My son (who quit smoking last year) said that when he’s around me I smell like an ashtray! Help! Both my husband and I have quite a few health problems.

I’ve talked with him about this numerous times!

What do you or your readers suggest?

— Smoked Out

DEAR SMOKED OUT »

Your husband’s smoking has created a significan­t health risk for both of you. You’ve “talked with him numerous times.” Instead of talking, you should absolutely insist - every single day - that he not smoke inside the house. You should make it too uncomforta­ble for your husband to smoke inside, and basically bug him enough to send him onto the porch.

Your son should back you up on this.

Your husband has options for imbibing in his deadly habit - he can smoke outside. If he continues to smoke inside, your exposure to secondhand toxins might seriously limit your options.

DEAR AMY »

You nailed it in the last paragraph of your response to “Not Trying to be a B.” A CEO I once worked for used to say, “If you’re not exceeding your authority, you’re not doing your job.”

— Been There

DEAR BEEN THERE »

“B” was openly demonstrat­ing her creativity and ambition. I told her that some CEOs appreciate that - because it reminds them of themselves.

DEAR AMY »

I’m president of my Home Owners Associatio­n, and generally enjoy the job in our 282unit community.

I’ve noticed that ever since our area went on

shelter-in-place, I’ve received several calls where the homeowner was extremely agitated. Often, they begin the conversati­on at high volume and also halfway through their sentence.

I’m guessing that this agitation is coronaviru­srelated and has little to do with what’s happening in our community. I’m an engineer with poor people skills.

Any suggestion­s on how I can calm down these callers?

— HOA Helper

DEAR HELPER » I appreciate your question, and what you are trying to do for your community members.

During “normal” times, your engineerin­g skills are probably an ideal fit when fulfilling your important function. Unfortunat­ely, these times call upon all of us to practice new skills.

You would be wise to always keep in mind how anxious many people are right now, even if you are not. Anxiety has a way of scrambling the thought process, as well as magnifying problems until they can seem overwhelmi­ng.
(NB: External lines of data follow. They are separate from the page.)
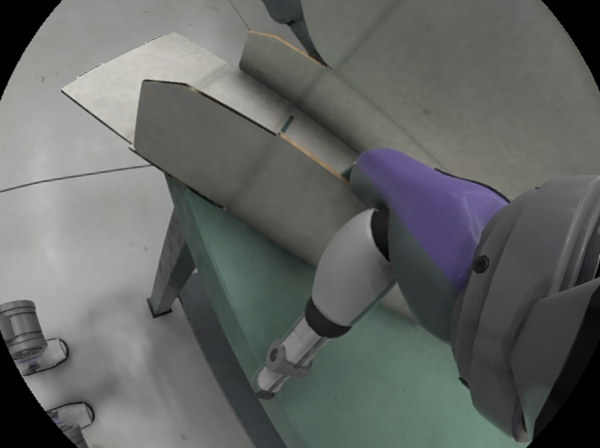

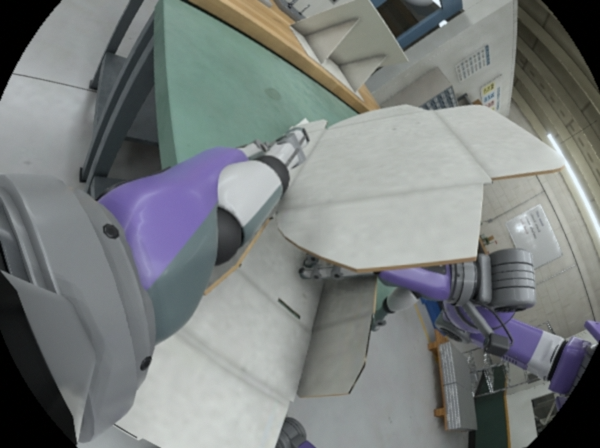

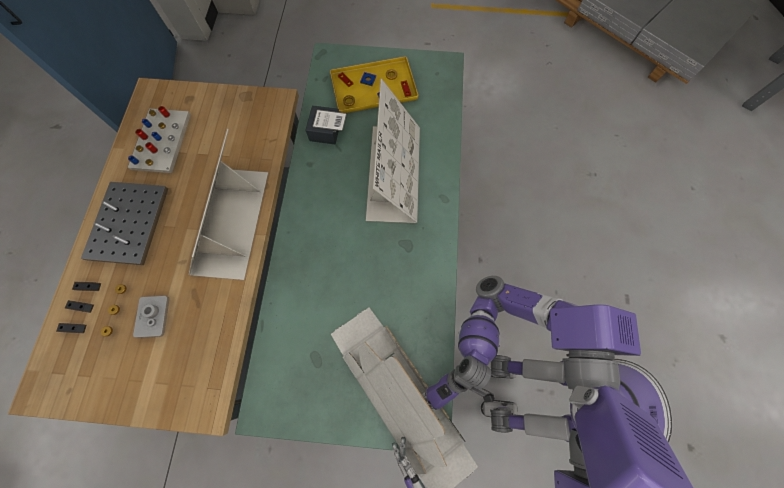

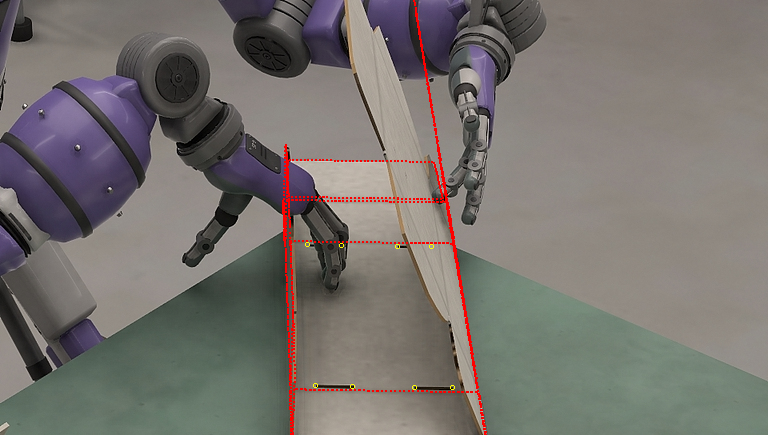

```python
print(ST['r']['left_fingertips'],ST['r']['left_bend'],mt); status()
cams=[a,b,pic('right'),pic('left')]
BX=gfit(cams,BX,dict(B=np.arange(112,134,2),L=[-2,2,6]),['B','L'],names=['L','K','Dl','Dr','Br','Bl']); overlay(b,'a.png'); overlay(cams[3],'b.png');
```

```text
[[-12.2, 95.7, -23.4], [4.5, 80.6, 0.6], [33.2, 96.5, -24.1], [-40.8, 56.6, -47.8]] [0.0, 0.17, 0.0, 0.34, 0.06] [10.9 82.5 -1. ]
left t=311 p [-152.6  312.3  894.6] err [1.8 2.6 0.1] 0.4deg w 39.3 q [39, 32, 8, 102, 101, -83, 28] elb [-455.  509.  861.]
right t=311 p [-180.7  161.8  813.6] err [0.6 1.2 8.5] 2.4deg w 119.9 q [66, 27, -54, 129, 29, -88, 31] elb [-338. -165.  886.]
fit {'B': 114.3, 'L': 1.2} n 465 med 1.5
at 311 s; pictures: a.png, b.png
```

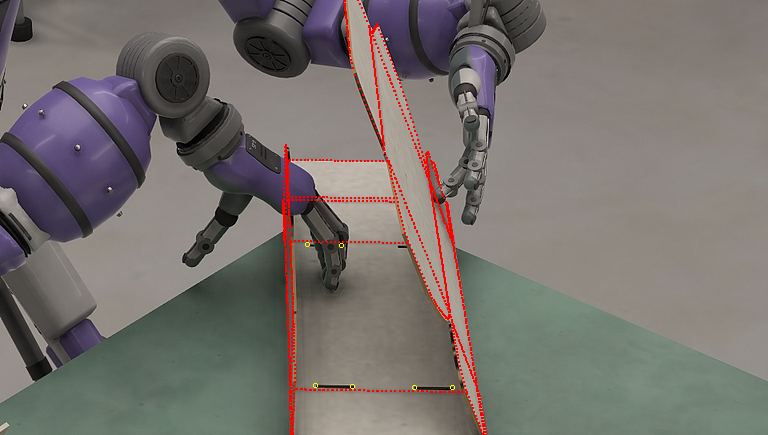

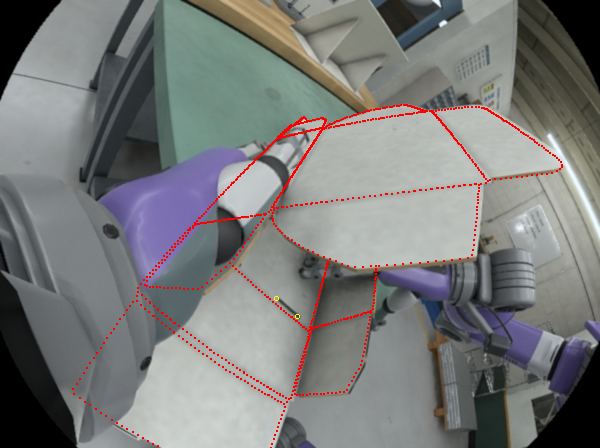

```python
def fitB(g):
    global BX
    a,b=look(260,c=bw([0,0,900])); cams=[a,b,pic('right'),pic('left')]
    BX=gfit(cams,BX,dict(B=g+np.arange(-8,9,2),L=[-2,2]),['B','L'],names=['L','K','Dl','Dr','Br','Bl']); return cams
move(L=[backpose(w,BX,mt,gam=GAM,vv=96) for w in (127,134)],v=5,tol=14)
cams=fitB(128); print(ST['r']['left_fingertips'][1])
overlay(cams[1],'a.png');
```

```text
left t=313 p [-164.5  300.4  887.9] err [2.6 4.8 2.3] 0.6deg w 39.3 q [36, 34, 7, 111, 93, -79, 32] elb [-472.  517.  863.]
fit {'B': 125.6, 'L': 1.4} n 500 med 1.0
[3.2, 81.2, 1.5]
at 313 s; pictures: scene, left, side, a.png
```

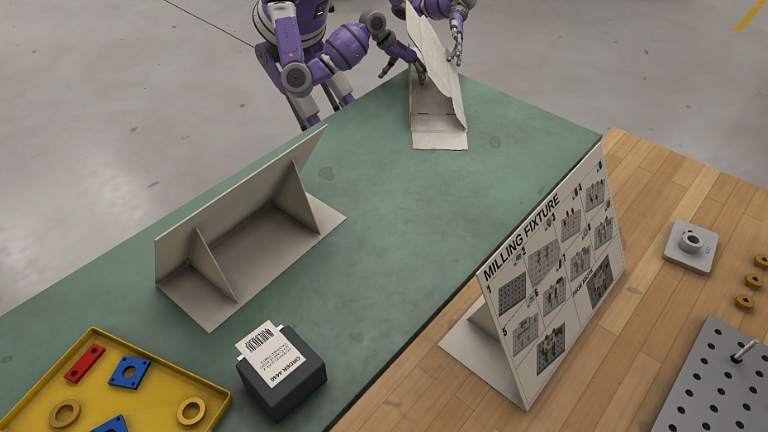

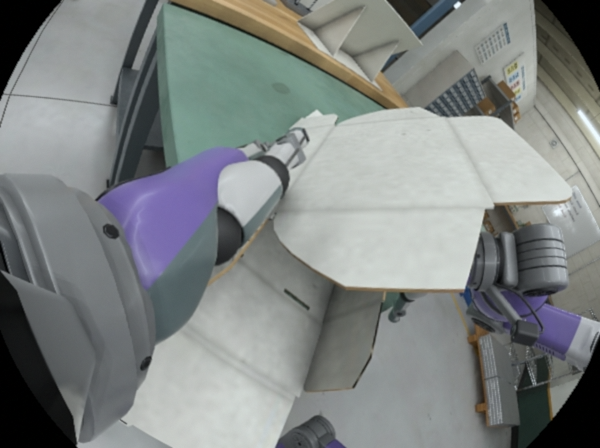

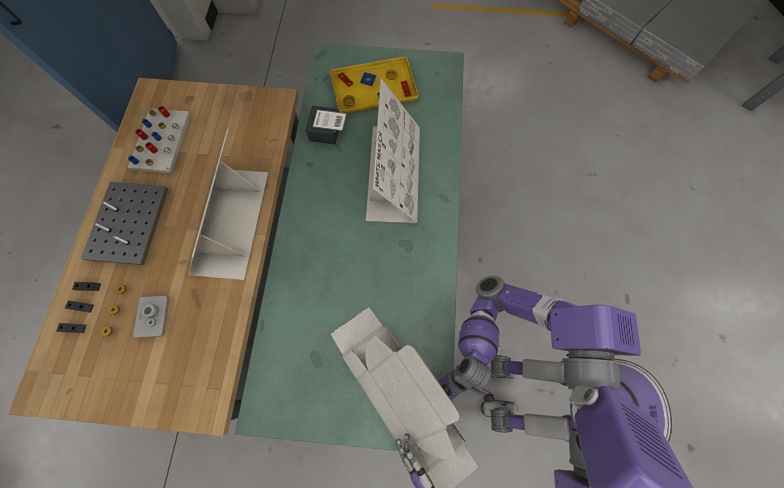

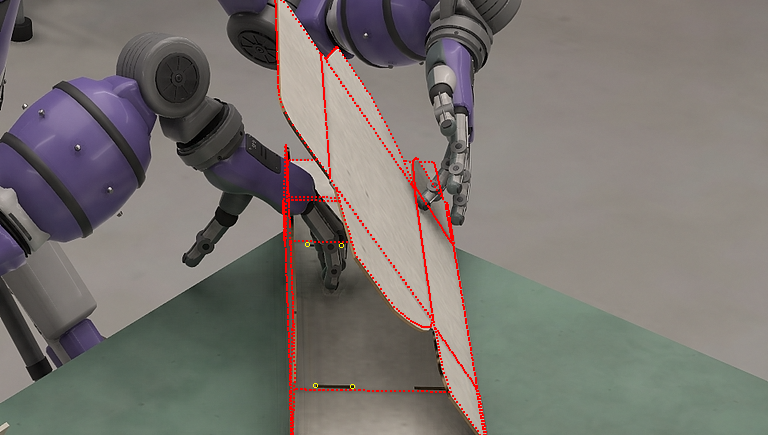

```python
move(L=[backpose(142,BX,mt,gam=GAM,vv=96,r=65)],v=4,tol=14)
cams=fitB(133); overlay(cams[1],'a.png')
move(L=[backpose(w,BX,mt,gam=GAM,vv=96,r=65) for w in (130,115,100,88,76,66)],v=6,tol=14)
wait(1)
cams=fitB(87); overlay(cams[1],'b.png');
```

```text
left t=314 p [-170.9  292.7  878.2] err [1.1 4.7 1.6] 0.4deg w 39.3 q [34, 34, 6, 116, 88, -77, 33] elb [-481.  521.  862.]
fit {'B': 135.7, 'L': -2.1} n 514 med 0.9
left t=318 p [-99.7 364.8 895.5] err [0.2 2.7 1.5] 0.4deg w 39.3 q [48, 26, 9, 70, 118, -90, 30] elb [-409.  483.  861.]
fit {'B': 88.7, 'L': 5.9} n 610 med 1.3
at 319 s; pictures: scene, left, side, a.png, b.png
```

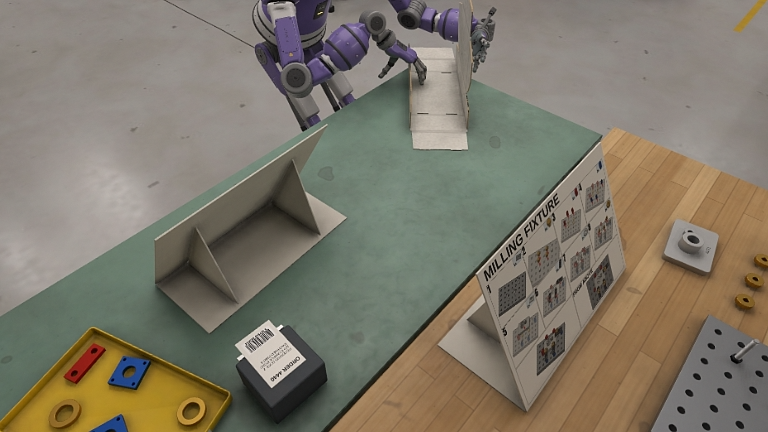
Take a breath before you take a call. Listen without commenting or interrupti­ng. Do not tell someone to “calm down” (this sort of directive leads some people to believe that they are not being heard or understood). Your “listening posture” should be calm, affirmativ­e, and supportive: “I can tell you’re upset. I’m sorry this is happening. I know it’s hard.”

When appropriat­e, you could ask, “How can I try to help you?” Be honest in your responses. If a problem is well beyond your function as HOA president, you should say so. If appropriat­e, you could also ask people to follow up with an email, in order to have a written record of their concern.

I wonder if there is another person in your community who might serve as a temporary “community ambassador.”

You do not want to become the repository of community gossip or discord, but if it helps others for you to be something of a sounding board, you would be serving an important function.

DEAR AMY »

Like thousands of others who have loved ones in nursing homes and other health care facilities, we haven’t been able to see our 89-year-old mom since March.

She was in good health and mentally sharp until January. She’s been back and forth between the hospital and rehab many times since then.

She went from being mentally sharp to having trouble with a simple phone call. Someone from the family was with her every day until the lockdown.

This is a nightmare for us.

Well-meaning friends call to ask how mom is doing, and then proceed to give advice, and - worse — describe similar events leading up to their mothers’ deaths. I’ve had to tell them to stop. I can’t talk about someone dying right now. — Please Stop

DEAR PLEASE » This is heartbreak­ing. Yes, please stop.